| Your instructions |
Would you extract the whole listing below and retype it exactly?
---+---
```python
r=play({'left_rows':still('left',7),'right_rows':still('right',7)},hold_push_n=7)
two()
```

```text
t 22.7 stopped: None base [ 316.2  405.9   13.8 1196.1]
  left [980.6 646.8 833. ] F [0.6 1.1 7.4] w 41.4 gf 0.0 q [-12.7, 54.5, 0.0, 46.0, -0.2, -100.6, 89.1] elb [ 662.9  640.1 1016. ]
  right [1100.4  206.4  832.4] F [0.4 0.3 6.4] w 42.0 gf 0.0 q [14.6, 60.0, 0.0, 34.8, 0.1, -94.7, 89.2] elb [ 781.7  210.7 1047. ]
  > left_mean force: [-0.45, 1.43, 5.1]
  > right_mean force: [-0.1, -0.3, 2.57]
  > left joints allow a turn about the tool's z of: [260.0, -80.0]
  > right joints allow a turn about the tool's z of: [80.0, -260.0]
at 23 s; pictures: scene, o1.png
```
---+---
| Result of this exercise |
```python
r=play({'left_rows':still('left',7),'right_rows':still('right',7)},hold_push_n=7)
two()
```

```text
t 22.7 stopped: None base [ 316.2  405.9   13.8 1196.1]
  left [980.6 646.8 833. ] F [0.6 1.1 7.4] w 41.4 gf 0.0 q [-12.7, 54.5, 0.0, 46.0, -0.2, -100.6, 89.1] elb [ 662.9  640.1 1016. ]
  right [1100.4  206.4  832.4] F [0.4 0.3 6.4] w 42.0 gf 0.0 q [14.6, 60.0, 0.0, 34.8, 0.1, -94.7, 89.2] elb [ 781.7  210.7 1047. ]
  > left_mean force: [-0.45, 1.43, 5.1]
  > right_mean force: [-0.1, -0.3, 2.57]
  > left joints allow a turn about the tool's z of: [260.0, -80.0]
  > right joints allow a turn about the tool's z of: [80.0, -260.0]
at 23 s; pictures: scene, o1.png
```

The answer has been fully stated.